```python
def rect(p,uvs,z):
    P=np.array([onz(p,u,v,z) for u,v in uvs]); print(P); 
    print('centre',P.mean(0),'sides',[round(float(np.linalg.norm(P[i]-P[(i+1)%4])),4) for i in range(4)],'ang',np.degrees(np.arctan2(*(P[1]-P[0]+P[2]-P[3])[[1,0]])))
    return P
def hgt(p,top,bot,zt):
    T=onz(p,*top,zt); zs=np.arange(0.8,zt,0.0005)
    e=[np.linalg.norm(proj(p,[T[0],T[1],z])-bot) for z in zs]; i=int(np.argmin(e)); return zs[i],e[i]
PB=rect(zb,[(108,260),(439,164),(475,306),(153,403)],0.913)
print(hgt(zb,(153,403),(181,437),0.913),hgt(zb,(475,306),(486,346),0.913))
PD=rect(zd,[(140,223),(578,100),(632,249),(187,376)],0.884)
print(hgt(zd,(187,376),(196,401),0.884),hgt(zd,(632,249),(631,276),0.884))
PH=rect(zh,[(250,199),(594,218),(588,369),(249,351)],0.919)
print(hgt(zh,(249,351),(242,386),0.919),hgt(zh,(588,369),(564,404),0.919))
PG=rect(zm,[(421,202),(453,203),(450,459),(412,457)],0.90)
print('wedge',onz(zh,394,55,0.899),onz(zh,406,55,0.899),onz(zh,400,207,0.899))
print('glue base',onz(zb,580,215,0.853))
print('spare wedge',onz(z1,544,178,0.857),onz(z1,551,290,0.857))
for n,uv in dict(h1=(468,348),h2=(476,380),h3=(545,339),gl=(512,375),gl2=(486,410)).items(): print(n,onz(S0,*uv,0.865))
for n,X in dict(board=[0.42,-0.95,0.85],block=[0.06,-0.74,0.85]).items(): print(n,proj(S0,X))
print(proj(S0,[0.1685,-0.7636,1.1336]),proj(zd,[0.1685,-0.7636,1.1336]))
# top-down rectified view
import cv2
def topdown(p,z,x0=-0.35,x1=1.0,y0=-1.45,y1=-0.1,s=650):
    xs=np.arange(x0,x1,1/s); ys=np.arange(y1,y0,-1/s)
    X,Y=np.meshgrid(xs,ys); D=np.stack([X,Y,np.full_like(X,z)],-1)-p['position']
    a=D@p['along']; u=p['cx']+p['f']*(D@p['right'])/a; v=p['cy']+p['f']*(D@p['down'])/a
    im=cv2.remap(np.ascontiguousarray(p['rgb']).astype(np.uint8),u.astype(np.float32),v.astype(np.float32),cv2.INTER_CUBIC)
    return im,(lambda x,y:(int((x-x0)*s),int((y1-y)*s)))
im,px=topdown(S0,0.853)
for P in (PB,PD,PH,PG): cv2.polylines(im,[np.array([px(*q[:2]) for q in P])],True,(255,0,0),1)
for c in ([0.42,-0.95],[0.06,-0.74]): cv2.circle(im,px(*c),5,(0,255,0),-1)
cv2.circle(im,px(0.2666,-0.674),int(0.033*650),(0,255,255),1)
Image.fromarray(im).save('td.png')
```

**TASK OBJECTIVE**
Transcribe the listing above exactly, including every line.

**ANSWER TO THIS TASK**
```python
def rect(p,uvs,z):
    P=np.array([onz(p,u,v,z) for u,v in uvs]); print(P); 
    print('centre',P.mean(0),'sides',[round(float(np.linalg.norm(P[i]-P[(i+1)%4])),4) for i in range(4)],'ang',np.degrees(np.arctan2(*(P[1]-P[0]+P[2]-P[3])[[1,0]])))
    return P
def hgt(p,top,bot,zt):
    T=onz(p,*top,zt); zs=np.arange(0.8,zt,0.0005)
    e=[np.linalg.norm(proj(p,[T[0],T[1],z])-bot) for z in zs]; i=int(np.argmin(e)); return zs[i],e[i]
PB=rect(zb,[(108,260),(439,164),(475,306),(153,403)],0.913)
print(hgt(zb,(153,403),(181,437),0.913),hgt(zb,(475,306),(486,346),0.913))
PD=rect(zd,[(140,223),(578,100),(632,249),(187,376)],0.884)
print(hgt(zd,(187,376),(196,401),0.884),hgt(zd,(632,249),(631,276),0.884))
PH=rect(zh,[(250,199),(594,218),(588,369),(249,351)],0.919)
print(hgt(zh,(249,351),(242,386),0.919),hgt(zh,(588,369),(564,404),0.919))
PG=rect(zm,[(421,202),(453,203),(450,459),(412,457)],0.90)
print('wedge',onz(zh,394,55,0.899),onz(zh,406,55,0.899),onz(zh,400,207,0.899))
print('glue base',onz(zb,580,215,0.853))
print('spare wedge',onz(z1,544,178,0.857),onz(z1,551,290,0.857))
for n,uv in dict(h1=(468,348),h2=(476,380),h3=(545,339),gl=(512,375),gl2=(486,410)).items(): print(n,onz(S0,*uv,0.865))
for n,X in dict(board=[0.42,-0.95,0.85],block=[0.06,-0.74,0.85]).items(): print(n,proj(S0,X))
print(proj(S0,[0.1685,-0.7636,1.1336]),proj(zd,[0.1685,-0.7636,1.1336]))
# top-down rectified view
import cv2
def topdown(p,z,x0=-0.35,x1=1.0,y0=-1.45,y1=-0.1,s=650):
    xs=np.arange(x0,x1,1/s); ys=np.arange(y1,y0,-1/s)
    X,Y=np.meshgrid(xs,ys); D=np.stack([X,Y,np.full_like(X,z)],-1)-p['position']
    a=D@p['along']; u=p['cx']+p['f']*(D@p['right'])/a; v=p['cy']+p['f']*(D@p['down'])/a
    im=cv2.remap(np.ascontiguousarray(p['rgb']).astype(np.uint8),u.astype(np.float32),v.astype(np.float32),cv2.INTER_CUBIC)
    return im,(lambda x,y:(int((x-x0)*s),int((y1-y)*s)))
im,px=topdown(S0,0.853)
for P in (PB,PD,PH,PG): cv2.polylines(im,[np.array([px(*q[:2]) for q in P])],True,(255,0,0),1)
for c in ([0.42,-0.95],[0.06,-0.74]): cv2.circle(im,px(*c),5,(0,255,0),-1)
cv2.circle(im,px(0.2666,-0.674),int(0.033*650),(0,255,255),1)
Image.fromarray(im).save('td.png')
```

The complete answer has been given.